Together, these data suggest that the dysfunctional state in tumoral T cells may be caused by oxidative damage at telomeres. Further, protection of telomeres from this damage may prevent the development of dysfunctional phenotypes and, therefore, may aid in improving the functionality of immunotherapy strategies using engineered T cells.

Write-up by Maartje Wouters, image by Lauren Hitchings

Meet the researcher

This week, first author Dayana Rivadeneira and lead author Greg Delgoffe answered our questions.

What was the most surprising finding of this study for you?
I think one of the biggest surprises was how telomeres in dysfunctional T cells were not shorter, but damaged, and the damage of the telomeres was sufficient to induce a full-blown DNA damage response, and ultimately T cell hypofunctionality. This link has not yet been fully explored in T cells, and it's what Dayana's group, going forward, is going to be focusing on.

What is the outlook?
The shelterin-targeted antioxidant (GPX1-TRF1) is a genetic construct that can essentially be easily translated into clinical vectors for CAR-T cells. We are currently testing other shelterins and other antioxidants to find the most potent one for potential translation, but I'd say the outlook is quite promising for this technology!

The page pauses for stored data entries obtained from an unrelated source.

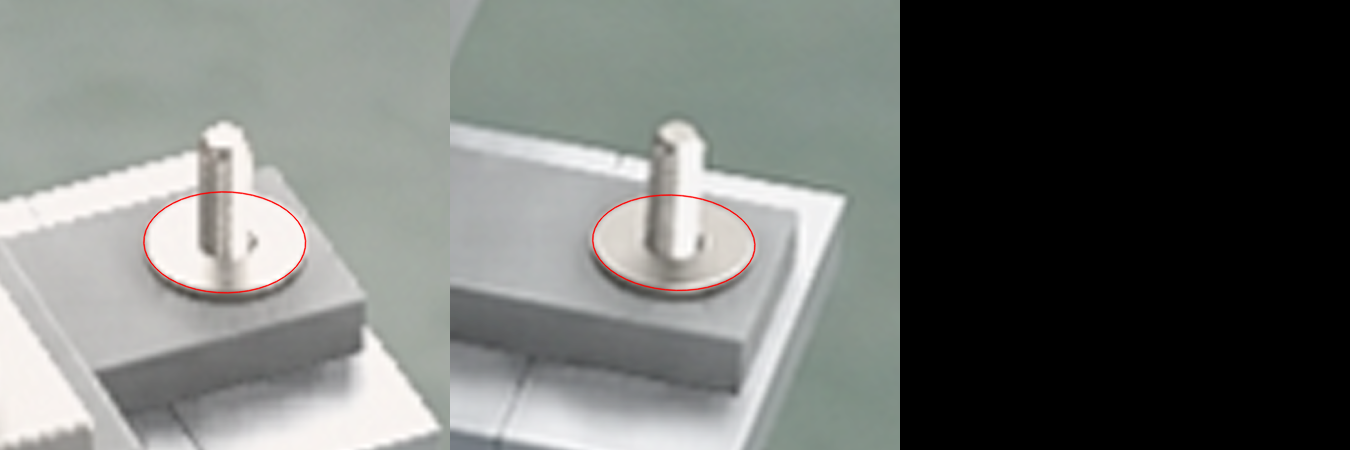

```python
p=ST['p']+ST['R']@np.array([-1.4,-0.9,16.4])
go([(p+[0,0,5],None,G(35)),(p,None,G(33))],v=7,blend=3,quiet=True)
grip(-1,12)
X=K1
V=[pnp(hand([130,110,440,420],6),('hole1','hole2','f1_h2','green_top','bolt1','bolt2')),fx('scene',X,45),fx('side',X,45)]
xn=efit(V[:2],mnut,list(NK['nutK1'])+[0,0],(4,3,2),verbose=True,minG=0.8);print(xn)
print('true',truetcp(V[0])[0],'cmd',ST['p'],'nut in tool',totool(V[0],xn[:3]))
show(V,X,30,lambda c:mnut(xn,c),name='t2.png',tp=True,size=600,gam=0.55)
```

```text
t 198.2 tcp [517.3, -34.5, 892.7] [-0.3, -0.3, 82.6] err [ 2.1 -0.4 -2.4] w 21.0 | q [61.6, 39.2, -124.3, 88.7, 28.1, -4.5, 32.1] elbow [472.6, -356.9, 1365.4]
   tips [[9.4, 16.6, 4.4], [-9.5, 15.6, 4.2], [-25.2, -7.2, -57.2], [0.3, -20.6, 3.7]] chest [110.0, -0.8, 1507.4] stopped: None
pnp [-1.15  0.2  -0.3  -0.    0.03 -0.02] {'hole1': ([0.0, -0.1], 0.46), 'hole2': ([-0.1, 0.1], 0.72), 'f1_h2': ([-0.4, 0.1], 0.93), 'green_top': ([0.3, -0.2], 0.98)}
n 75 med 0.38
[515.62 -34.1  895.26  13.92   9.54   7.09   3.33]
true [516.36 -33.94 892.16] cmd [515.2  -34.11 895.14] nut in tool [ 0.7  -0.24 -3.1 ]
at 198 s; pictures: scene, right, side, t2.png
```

If you could go back in time and give your early-career self one piece of advice for navigating a scientific career, what would it be?
GD: If I could go back in time and give the “early career researcher” version of me some advice, it would be to try not to sweat the small stuff. There will be bumps along the road of your scientific life, but the vast majority of the time, that's all they are, bumps along the road that remind you to keep things on track. If you freak about every little hurdle along the way, you won't see the journey for what it is.

Who or what has been a major source of inspiration or motivation for you throughout your career?
DR: My major inspirations are my parents. They worked very hard to give me the opportunity to come to the US to achieve my research career. I recently lost my father to cancer. He is my biggest motivator to keep working towards a better understanding of this terrible disease and designing better therapeutic approaches.